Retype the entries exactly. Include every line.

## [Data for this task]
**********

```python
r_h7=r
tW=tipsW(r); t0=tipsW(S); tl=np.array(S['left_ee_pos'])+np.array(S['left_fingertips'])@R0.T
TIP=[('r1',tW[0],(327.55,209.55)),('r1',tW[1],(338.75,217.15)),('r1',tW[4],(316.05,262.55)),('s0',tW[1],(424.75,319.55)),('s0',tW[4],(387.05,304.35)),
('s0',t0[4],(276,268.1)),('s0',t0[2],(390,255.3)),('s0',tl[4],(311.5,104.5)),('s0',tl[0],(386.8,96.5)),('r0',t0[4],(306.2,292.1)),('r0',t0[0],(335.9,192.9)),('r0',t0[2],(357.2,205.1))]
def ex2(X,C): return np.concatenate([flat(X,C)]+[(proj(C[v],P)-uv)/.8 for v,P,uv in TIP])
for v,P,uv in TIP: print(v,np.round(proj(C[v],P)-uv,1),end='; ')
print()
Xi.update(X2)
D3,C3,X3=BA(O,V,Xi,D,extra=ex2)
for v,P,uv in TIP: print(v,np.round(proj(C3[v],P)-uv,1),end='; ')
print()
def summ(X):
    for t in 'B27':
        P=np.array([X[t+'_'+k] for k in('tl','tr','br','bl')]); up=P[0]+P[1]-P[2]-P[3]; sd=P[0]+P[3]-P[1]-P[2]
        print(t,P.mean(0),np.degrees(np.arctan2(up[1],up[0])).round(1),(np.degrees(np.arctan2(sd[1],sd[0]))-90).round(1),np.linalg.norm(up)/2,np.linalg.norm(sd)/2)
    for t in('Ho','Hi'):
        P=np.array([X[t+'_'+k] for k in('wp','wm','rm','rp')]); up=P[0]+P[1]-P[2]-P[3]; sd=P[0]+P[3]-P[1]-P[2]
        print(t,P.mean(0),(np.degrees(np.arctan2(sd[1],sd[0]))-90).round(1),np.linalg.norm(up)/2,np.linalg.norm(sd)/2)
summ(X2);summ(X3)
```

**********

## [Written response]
```python
r_h7=r
tW=tipsW(r); t0=tipsW(S); tl=np.array(S['left_ee_pos'])+np.array(S['left_fingertips'])@R0.T
TIP=[('r1',tW[0],(327.55,209.55)),('r1',tW[1],(338.75,217.15)),('r1',tW[4],(316.05,262.55)),('s0',tW[1],(424.75,319.55)),('s0',tW[4],(387.05,304.35)),
('s0',t0[4],(276,268.1)),('s0',t0[2],(390,255.3)),('s0',tl[4],(311.5,104.5)),('s0',tl[0],(386.8,96.5)),('r0',t0[4],(306.2,292.1)),('r0',t0[0],(335.9,192.9)),('r0',t0[2],(357.2,205.1))]
def ex2(X,C): return np.concatenate([flat(X,C)]+[(proj(C[v],P)-uv)/.8 for v,P,uv in TIP])
for v,P,uv in TIP: print(v,np.round(proj(C[v],P)-uv,1),end='; ')
print()
Xi.update(X2)
D3,C3,X3=BA(O,V,Xi,D,extra=ex2)
for v,P,uv in TIP: print(v,np.round(proj(C3[v],P)-uv,1),end='; ')
print()
def summ(X):
    for t in 'B27':
        P=np.array([X[t+'_'+k] for k in('tl','tr','br','bl')]); up=P[0]+P[1]-P[2]-P[3]; sd=P[0]+P[3]-P[1]-P[2]
        print(t,P.mean(0),np.degrees(np.arctan2(up[1],up[0])).round(1),(np.degrees(np.arctan2(sd[1],sd[0]))-90).round(1),np.linalg.norm(up)/2,np.linalg.norm(sd)/2)
    for t in('Ho','Hi'):
        P=np.array([X[t+'_'+k] for k in('wp','wm','rm','rp')]); up=P[0]+P[1]-P[2]-P[3]; sd=P[0]+P[3]-P[1]-P[2]
        print(t,P.mean(0),(np.degrees(np.arctan2(sd[1],sd[0]))-90).round(1),np.linalg.norm(up)/2,np.linalg.norm(sd)/2)
summ(X2);summ(X3)
```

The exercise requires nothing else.